Simon Thomson, policy adviser at the Law Society, looks at how coronavirus (COVID-19) is affecting professional indemnity insurance (PII) and explains our work in this area.
One of the issues that has been at the top of our agenda since coronavirus struck has been PII.
From this perspective, the lockdown was especially badly timed, because 1 April was the second most common renewal date for PII, with approximately 20% of firms attempting to secure new cover at this time.
The PII market was already beginning to harden, with some underwriters leaving and others compelled to tighten their requirements, to ensure profitability.
Add to this a global pandemic, and we’re now facing conditions that one broker with almost 30 years’ experience characterised as “the worst in living memory”.

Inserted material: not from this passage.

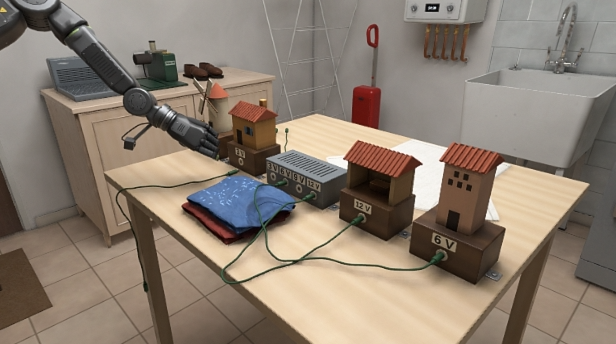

The good news is that the Solicitors Regulation Authority’s (SRA) minimum terms and conditions do not offer an exclusion for claims arising from COVID-19, which means that firms that have secured cover should have a minimum indemnity limit from £2 million to £3 million to deal with any claims.
What we’re doing
We’ve been working with our members, the SRA, brokers, and insurers to better understand the current market, and how members can be best supported.
We’re investigating regulatory responses, and signposting government-backed and private sector facilities that could help firms struggling to meet the cost of premiums (which may now be substantially higher than expected) at a time when cashflows have suddenly become far less certain.
As part of this, we’ve developed a Q&A on renewing your firm’s professional indemnity insurance, which we’re updating on an ongoing basis, as new information becomes available.